Mary Poppins is a timeless Disney film and even if you have never seen it you are familiar with the songs and the characters. It has become a part of our culture and movie history. Yet what is intriguing to know is that it almost never happened; at least as told by the new film SAVING MR. BANKS.  The story of how it came to exist is as whimsical, touching, and heartwarming as Mary Poppins herself.

The film takes place in 1961 and finds Mr. Walt Disney (Tom Hanks) trying to woo a reluctant P.L Travers (Emma Thompson) into giving him the rights to make a film out of her beloved Mary Poppins books. She wants nothing to do with Hollywood or the silly films that Walt puts out. She is a cold and often bitter woman so Disney has his work cut out for him. As the movie progresses we get flashbacks in to the young life of Travers and discover why she is so protective of the story and the people in it. It is through the process that she finds some healing and the world gets an iconic motion picture.

This was a fun movie to watch in spite of some of the more dramatic and somber moments. Emma Thompson is fabulous and makes the film better than it might be otherwise. Travers is very blunt and adamant about how things are to be. She doesn’t buy into the world of Disney and isn’t swayed by all the magical surroundings. Thompson has the ability to be snarky and at times rude but with a genuine heart.  You can tell she has closed herself off to the world and you feel for her character. In fact her arrogance is almost humorous in the way she deals with Walt and his staff.

The supporting cast, including Hanks, is strong and they build a wonderful troupe for Thompson to feed off of. Though Walt Disney is a very important factor in the movie I think that the part could have been played as well by most actors. Hanks gives it a familiar face and there is one speech near the end that he adds his signature warmth to. Other memorable moments come from Paul Giamatti as the driver hired to cart Travers around. Paul has a warm countenance about him and he shines in these roles as strongly as when he is playing a more hardened individual. The relationship between his character and Travers is one of the better parts of the film.

Fans of Mary Poppins will delight in getting a behind the scenes glimpse at how the Sherman Brothers (B.J. Novak and  Jason Schwartzman) brought the songs to life, and some of the background of the characters. I am not exactly sure how authentic the meetings are compared to true life but the enjoyment is the same. The times when Travers is with the Disney studio people give a much needed balance to the flashback elements of her life. They work in tandem to tell the story but without the humor it would be a bit of a buzz kill.

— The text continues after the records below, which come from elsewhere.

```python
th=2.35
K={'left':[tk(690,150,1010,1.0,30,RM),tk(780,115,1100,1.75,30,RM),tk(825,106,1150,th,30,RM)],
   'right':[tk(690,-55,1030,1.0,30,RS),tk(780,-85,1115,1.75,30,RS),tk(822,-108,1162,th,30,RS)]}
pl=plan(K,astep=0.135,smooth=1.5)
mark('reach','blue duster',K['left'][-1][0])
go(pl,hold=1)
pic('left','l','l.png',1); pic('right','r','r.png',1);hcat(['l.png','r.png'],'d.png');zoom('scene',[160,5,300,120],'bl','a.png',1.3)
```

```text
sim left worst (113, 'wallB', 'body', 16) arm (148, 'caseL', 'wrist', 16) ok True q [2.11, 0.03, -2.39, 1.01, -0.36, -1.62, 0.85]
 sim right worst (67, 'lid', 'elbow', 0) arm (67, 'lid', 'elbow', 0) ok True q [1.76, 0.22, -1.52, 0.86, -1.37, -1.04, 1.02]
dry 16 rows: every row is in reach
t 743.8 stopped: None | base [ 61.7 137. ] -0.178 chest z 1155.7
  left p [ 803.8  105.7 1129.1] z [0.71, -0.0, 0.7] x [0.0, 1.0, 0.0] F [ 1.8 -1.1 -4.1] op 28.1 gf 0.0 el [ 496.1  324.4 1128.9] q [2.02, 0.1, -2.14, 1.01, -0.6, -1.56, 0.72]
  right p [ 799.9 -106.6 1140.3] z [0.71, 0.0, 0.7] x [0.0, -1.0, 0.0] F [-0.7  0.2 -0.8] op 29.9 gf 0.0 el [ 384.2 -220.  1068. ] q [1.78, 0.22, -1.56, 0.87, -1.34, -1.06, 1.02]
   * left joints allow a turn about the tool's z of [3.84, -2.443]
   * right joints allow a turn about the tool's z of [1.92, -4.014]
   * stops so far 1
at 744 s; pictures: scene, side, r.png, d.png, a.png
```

SAVING MR. BANKS is rated PG-13 for thematic elements including some unsettling images. Most of these come in the form of the backstory and the history of Travers’ father (Colin Farrell). There is certainly nothing offensive or crude about the film and I would say it is safe for those 12 and up. That said I would also strongly state that the film isn’t really made for kids. It is more a story of life and moving from past hurts. The humor comes in witty remarks and personal conflict that would be lost on kids. It is an emotional film that is strongly acted and nicely written. Certainly a good date night film if you want a break for the R rated Oscar battle. I give it 3.5 out of 5 dusty carpet bags. Thompson is worth seeing and the story is certainly intriguing.